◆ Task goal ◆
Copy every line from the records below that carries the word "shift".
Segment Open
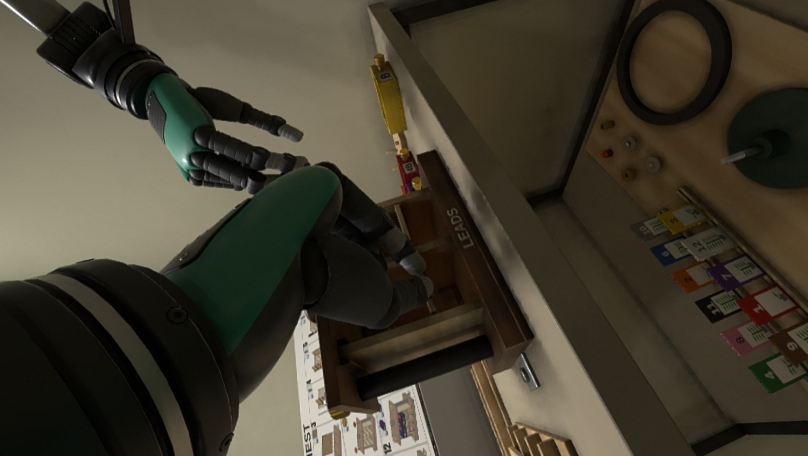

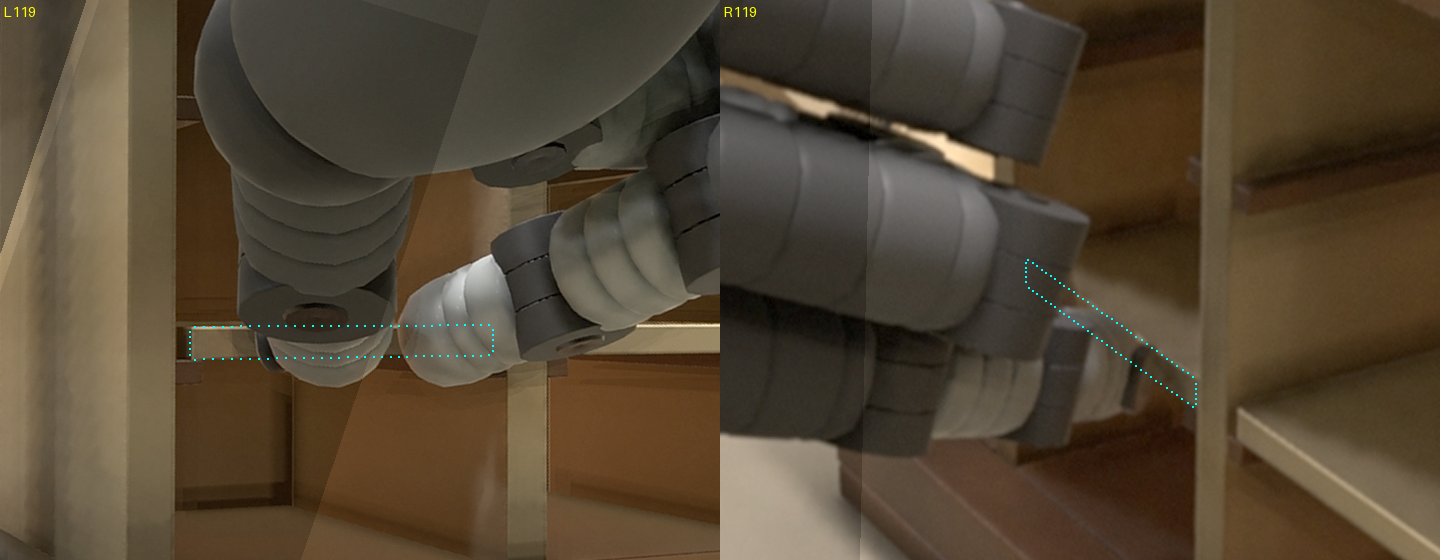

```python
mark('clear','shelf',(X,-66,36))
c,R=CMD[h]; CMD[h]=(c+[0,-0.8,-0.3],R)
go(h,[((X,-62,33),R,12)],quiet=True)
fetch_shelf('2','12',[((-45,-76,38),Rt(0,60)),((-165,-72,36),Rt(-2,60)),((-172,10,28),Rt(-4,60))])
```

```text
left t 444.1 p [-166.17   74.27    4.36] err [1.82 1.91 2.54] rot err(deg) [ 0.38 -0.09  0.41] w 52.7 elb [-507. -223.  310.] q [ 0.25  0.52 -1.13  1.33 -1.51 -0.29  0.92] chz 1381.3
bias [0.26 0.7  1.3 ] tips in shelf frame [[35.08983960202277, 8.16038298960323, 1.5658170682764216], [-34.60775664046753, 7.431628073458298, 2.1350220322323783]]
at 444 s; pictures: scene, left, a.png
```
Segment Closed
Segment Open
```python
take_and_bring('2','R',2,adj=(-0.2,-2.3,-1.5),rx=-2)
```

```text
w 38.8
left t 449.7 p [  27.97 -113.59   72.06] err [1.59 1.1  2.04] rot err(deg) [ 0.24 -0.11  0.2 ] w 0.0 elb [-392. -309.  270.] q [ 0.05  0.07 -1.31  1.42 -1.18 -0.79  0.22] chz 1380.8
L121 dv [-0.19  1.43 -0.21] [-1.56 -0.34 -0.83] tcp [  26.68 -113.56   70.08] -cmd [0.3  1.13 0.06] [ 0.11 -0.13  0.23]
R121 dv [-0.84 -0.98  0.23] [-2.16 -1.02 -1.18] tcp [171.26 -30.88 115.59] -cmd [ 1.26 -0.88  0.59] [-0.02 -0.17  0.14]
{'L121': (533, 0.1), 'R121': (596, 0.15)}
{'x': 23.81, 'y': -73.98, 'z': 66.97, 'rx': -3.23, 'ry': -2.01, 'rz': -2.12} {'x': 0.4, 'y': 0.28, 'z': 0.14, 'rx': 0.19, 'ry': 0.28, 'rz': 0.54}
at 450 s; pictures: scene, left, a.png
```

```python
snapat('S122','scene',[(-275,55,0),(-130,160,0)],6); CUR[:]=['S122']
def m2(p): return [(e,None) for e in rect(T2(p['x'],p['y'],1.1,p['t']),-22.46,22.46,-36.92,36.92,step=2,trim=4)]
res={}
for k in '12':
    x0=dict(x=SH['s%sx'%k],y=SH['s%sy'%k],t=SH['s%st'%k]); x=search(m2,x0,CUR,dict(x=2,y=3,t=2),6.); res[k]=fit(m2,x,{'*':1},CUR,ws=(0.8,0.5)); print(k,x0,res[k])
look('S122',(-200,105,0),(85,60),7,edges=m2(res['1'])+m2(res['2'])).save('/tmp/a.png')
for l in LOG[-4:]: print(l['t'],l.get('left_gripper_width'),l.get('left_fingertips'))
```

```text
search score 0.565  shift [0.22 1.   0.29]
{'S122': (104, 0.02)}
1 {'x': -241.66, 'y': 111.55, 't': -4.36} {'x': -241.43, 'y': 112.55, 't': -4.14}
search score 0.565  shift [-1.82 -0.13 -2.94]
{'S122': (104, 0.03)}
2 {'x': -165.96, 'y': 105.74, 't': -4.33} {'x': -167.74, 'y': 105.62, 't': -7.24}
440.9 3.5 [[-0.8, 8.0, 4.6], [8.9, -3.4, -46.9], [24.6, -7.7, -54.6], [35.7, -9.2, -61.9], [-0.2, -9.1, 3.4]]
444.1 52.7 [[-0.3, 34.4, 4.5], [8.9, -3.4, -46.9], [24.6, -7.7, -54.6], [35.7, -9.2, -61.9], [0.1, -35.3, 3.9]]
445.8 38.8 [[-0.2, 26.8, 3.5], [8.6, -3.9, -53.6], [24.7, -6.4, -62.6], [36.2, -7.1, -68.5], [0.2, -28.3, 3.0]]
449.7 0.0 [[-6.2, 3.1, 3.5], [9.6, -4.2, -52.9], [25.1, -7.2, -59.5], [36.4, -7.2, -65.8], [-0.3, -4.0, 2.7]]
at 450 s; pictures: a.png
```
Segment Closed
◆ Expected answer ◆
search score 0.565  shift [0.22 1.   0.29]
search score 0.565  shift [-1.82 -0.13 -2.94]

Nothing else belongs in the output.